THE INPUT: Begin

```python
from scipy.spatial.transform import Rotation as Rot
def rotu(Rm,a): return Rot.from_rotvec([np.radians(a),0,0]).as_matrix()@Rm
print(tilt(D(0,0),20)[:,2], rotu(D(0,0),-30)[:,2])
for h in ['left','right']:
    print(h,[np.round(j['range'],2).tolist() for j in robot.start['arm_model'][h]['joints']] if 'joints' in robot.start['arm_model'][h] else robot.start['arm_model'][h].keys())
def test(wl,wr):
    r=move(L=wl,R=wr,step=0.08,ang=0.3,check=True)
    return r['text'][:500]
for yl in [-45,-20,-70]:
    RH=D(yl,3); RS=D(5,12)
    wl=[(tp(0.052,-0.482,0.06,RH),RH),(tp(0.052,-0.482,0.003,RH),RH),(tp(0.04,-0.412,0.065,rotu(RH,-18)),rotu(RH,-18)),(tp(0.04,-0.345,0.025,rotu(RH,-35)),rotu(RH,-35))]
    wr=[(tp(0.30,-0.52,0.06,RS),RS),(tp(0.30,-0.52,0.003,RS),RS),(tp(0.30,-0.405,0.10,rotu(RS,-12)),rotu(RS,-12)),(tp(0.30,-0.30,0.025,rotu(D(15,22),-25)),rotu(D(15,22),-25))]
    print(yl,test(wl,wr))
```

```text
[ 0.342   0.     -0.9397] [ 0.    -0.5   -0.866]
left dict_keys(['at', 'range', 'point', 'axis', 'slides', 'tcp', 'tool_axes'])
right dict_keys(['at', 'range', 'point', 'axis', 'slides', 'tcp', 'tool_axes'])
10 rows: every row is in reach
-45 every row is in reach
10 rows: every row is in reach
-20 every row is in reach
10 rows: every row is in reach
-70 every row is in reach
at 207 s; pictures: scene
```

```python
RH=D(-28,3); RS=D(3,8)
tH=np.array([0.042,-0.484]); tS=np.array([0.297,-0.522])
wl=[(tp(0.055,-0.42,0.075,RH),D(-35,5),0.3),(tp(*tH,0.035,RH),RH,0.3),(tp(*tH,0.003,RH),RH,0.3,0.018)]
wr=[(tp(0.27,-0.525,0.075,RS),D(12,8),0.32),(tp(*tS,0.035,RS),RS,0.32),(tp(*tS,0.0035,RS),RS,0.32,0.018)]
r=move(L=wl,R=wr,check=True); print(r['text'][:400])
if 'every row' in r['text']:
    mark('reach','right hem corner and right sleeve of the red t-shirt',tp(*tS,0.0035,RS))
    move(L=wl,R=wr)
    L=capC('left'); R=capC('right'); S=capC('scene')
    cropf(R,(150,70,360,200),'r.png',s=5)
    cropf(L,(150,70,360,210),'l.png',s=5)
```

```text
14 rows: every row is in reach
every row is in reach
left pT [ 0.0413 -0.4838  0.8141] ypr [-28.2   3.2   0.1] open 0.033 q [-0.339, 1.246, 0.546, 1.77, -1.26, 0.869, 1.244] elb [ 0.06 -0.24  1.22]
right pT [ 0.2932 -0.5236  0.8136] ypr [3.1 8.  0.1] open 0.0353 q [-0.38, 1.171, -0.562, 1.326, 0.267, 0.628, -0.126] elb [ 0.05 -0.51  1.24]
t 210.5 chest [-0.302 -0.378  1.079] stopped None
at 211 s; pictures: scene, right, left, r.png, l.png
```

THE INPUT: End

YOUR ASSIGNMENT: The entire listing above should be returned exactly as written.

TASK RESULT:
```python
from scipy.spatial.transform import Rotation as Rot
def rotu(Rm,a): return Rot.from_rotvec([np.radians(a),0,0]).as_matrix()@Rm
print(tilt(D(0,0),20)[:,2], rotu(D(0,0),-30)[:,2])
for h in ['left','right']:
    print(h,[np.round(j['range'],2).tolist() for j in robot.start['arm_model'][h]['joints']] if 'joints' in robot.start['arm_model'][h] else robot.start['arm_model'][h].keys())
def test(wl,wr):
    r=move(L=wl,R=wr,step=0.08,ang=0.3,check=True)
    return r['text'][:500]
for yl in [-45,-20,-70]:
    RH=D(yl,3); RS=D(5,12)
    wl=[(tp(0.052,-0.482,0.06,RH),RH),(tp(0.052,-0.482,0.003,RH),RH),(tp(0.04,-0.412,0.065,rotu(RH,-18)),rotu(RH,-18)),(tp(0.04,-0.345,0.025,rotu(RH,-35)),rotu(RH,-35))]
    wr=[(tp(0.30,-0.52,0.06,RS),RS),(tp(0.30,-0.52,0.003,RS),RS),(tp(0.30,-0.405,0.10,rotu(RS,-12)),rotu(RS,-12)),(tp(0.30,-0.30,0.025,rotu(D(15,22),-25)),rotu(D(15,22),-25))]
    print(yl,test(wl,wr))
```

```text
[ 0.342   0.     -0.9397] [ 0.    -0.5   -0.866]
left dict_keys(['at', 'range', 'point', 'axis', 'slides', 'tcp', 'tool_axes'])
right dict_keys(['at', 'range', 'point', 'axis', 'slides', 'tcp', 'tool_axes'])
10 rows: every row is in reach
-45 every row is in reach
10 rows: every row is in reach
-20 every row is in reach
10 rows: every row is in reach
-70 every row is in reach
at 207 s; pictures: scene
```

```python
RH=D(-28,3); RS=D(3,8)
tH=np.array([0.042,-0.484]); tS=np.array([0.297,-0.522])
wl=[(tp(0.055,-0.42,0.075,RH),D(-35,5),0.3),(tp(*tH,0.035,RH),RH,0.3),(tp(*tH,0.003,RH),RH,0.3,0.018)]
wr=[(tp(0.27,-0.525,0.075,RS),D(12,8),0.32),(tp(*tS,0.035,RS),RS,0.32),(tp(*tS,0.0035,RS),RS,0.32,0.018)]
r=move(L=wl,R=wr,check=True); print(r['text'][:400])
if 'every row' in r['text']:
    mark('reach','right hem corner and right sleeve of the red t-shirt',tp(*tS,0.0035,RS))
    move(L=wl,R=wr)
    L=capC('left'); R=capC('right'); S=capC('scene')
    cropf(R,(150,70,360,200),'r.png',s=5)
    cropf(L,(150,70,360,210),'l.png',s=5)
```

```text
14 rows: every row is in reach
every row is in reach
left pT [ 0.0413 -0.4838  0.8141] ypr [-28.2   3.2   0.1] open 0.033 q [-0.339, 1.246, 0.546, 1.77, -1.26, 0.869, 1.244] elb [ 0.06 -0.24  1.22]
right pT [ 0.2932 -0.5236  0.8136] ypr [3.1 8.  0.1] open 0.0353 q [-0.38, 1.171, -0.562, 1.326, 0.267, 0.628, -0.126] elb [ 0.05 -0.51  1.24]
t 210.5 chest [-0.302 -0.378  1.079] stopped None
at 211 s; pictures: scene, right, left, r.png, l.png
```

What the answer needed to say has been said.